Masamoto, famed as the leading sushi chef knife maker in Japan, has been making sushi knives for over 150 years. They are so popular and trusted that most chefs in Japan have at least one knife with the name Masamoto on it.

Among Masamoto’s featured knives is the HC Series, a collection of high quality Japanese carbon steel chef knives. The blades of these knives consist of pure Japanese carbon steel that is extremely hard. By a skilled smith, these blades can be made into extremely sharp-edged cutting knives. Due to the hardness of the material, the knives can retain their sharpness in a much longer time. HC series Masamoto knives come with a Black Pakkawood handle and with solid bolster. The only problem with these knives is their vulnerability to rust when not used or not properly taken care of. However, despite this, professional chefs still prefer using HC series especially for cutting jobs that require longer retention of sharpness.

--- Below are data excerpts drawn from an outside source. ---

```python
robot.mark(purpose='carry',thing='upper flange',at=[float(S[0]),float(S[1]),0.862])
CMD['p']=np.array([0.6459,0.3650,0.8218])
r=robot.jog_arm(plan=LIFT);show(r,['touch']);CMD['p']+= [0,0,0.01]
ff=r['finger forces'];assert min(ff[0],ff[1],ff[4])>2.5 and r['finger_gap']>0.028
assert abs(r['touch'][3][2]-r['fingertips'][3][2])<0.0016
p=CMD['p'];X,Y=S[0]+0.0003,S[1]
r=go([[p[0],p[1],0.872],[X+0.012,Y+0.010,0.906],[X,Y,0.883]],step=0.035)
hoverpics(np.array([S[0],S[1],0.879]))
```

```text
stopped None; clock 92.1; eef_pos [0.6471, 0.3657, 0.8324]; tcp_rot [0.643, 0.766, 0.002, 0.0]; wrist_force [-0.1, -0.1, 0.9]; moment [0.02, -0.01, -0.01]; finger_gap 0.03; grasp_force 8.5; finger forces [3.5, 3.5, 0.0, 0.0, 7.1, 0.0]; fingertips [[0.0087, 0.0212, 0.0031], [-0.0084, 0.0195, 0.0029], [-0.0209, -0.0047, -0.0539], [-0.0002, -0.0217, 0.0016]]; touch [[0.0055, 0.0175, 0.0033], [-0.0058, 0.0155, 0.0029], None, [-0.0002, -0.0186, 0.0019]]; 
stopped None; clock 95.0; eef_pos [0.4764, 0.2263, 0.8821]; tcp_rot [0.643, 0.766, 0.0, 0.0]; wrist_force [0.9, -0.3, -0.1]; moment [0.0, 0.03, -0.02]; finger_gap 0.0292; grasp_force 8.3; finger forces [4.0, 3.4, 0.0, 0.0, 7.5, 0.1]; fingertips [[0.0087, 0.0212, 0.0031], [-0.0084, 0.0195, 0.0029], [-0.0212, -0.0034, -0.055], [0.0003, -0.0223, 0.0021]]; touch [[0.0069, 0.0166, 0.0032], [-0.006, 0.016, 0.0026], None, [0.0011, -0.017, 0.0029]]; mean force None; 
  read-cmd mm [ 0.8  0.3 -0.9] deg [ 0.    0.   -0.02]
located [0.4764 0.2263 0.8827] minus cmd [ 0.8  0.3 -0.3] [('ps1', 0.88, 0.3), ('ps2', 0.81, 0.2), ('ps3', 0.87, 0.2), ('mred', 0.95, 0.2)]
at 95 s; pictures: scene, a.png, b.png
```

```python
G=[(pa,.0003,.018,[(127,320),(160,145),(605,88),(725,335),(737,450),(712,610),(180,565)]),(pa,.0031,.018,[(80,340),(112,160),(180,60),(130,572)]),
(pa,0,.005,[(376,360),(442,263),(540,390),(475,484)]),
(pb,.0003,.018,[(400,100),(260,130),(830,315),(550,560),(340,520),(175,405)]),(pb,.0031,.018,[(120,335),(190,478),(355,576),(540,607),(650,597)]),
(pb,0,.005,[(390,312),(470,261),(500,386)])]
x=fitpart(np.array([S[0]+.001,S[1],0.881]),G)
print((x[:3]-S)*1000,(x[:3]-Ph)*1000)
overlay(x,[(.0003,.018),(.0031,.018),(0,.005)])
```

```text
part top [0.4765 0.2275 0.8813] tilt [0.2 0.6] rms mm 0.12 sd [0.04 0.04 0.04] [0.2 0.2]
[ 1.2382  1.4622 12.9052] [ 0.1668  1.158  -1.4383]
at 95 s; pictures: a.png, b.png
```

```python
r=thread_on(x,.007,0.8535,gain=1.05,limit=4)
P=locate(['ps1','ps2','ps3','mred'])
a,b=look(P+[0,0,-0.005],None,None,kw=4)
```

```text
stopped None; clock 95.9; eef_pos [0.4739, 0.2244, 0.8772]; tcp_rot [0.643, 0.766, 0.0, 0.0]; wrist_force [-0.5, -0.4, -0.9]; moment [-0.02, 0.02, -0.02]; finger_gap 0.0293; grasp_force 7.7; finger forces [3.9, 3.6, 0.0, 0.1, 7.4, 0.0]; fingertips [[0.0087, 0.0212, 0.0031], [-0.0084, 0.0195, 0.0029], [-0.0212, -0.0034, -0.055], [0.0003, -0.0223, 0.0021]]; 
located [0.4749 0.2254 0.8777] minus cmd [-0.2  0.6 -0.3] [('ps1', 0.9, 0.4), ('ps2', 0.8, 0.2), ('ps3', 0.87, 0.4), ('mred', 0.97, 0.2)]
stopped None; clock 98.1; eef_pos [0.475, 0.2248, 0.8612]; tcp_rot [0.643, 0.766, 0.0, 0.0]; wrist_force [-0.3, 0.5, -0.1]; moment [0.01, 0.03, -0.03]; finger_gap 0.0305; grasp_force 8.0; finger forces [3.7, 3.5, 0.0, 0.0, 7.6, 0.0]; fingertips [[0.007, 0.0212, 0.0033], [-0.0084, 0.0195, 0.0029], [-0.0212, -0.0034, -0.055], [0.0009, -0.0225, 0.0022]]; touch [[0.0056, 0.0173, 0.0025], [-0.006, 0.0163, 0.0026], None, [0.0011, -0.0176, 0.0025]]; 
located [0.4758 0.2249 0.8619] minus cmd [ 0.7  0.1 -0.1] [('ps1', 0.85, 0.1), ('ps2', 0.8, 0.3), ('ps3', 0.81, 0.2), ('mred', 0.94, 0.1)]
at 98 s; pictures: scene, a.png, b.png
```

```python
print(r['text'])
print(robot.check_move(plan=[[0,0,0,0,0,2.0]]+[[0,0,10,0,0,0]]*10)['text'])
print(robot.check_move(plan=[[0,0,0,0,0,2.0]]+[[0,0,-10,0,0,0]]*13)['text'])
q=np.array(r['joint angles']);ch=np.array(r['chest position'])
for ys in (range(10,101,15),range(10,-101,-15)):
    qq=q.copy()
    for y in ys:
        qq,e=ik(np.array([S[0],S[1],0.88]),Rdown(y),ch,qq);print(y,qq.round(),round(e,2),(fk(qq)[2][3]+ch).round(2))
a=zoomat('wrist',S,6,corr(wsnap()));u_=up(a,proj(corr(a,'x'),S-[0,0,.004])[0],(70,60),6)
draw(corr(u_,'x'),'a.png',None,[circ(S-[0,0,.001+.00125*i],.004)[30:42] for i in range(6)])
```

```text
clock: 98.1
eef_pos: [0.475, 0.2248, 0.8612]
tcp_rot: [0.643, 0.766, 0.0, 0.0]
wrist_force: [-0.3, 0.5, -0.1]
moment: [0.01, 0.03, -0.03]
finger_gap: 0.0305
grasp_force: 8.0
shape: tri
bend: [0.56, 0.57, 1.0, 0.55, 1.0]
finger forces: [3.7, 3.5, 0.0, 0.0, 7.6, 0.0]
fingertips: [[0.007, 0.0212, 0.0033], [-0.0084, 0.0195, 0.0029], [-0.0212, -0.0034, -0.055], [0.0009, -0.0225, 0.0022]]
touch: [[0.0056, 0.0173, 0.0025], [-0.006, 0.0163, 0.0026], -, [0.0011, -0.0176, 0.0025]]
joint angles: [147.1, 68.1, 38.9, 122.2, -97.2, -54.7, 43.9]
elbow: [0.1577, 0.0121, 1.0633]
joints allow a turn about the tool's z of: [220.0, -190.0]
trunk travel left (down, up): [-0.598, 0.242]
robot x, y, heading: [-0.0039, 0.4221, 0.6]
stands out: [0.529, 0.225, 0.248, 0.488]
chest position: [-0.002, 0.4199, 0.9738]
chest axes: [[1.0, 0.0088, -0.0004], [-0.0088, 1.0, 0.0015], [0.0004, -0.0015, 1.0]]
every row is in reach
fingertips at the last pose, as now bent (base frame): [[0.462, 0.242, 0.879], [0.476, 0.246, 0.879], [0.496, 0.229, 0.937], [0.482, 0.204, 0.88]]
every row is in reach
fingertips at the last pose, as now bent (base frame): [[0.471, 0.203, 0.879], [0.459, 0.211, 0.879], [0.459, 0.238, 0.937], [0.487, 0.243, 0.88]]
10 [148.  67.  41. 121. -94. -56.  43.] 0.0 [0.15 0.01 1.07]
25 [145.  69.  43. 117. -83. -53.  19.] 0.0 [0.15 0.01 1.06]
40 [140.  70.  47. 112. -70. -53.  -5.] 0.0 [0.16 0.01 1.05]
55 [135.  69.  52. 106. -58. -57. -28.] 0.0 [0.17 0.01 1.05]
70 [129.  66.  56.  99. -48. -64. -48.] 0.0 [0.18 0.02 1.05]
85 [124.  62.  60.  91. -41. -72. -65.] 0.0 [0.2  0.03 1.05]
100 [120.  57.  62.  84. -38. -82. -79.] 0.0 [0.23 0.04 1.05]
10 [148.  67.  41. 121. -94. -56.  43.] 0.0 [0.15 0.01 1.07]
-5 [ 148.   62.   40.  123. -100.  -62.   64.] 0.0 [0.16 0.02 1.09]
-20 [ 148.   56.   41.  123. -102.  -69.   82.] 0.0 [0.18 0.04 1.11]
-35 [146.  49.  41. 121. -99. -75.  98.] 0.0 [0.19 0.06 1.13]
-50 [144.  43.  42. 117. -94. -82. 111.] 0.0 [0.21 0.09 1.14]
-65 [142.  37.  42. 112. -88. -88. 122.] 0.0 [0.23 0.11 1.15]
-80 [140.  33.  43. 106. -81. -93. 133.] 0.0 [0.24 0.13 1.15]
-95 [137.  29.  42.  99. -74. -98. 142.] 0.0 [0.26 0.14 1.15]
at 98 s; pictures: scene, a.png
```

The ST series is a collection of high carbon stainless steel western style chefs’ knives. The blades are an alloy of carbon, molybdenum, chrome, vanadium, and iron forged in extreme heat and quenched into sub-zero Rockwell hardness with HRC 58 for toughness and long lasting edge retention capacity. This line of knives also comes with full tang handles that are permanently riveted with black wood and welded with a solid bolster that adds water and bacteria resistance to the knives. These knives are particularly a choice for those who do not want their knives to get rusted even when not used or put in a damp corner for a long time.

The KS Series is a top-notch among Masamoto sushi knives. These knives are made from forging traditional steel cutting edge of Hitachi steel (Shiro Ko) paired with iron to achieve a very efficient cutting machine. Its handle is made of traditional Japanese Magnolia wood with water buffalo bolster. What is special about these blades is in the way they are sharpened. The blades are sharpened using the “Hon Kasumi” way. “Hon” is a Japanese word which means “real”, while “kasumi” means “mist”. Thus, a blade sharpened the hon kasumi way has a mist-like pattern on it. Unlike the other Masamoto blades, KS Series knives are sharpened, polished, and finished only by the most skilled workers.

Whether you are a professional sushi or sashimi chef or just trying it out for the first time, the Japanese knives you use can make the difference between gourmet and average sushi.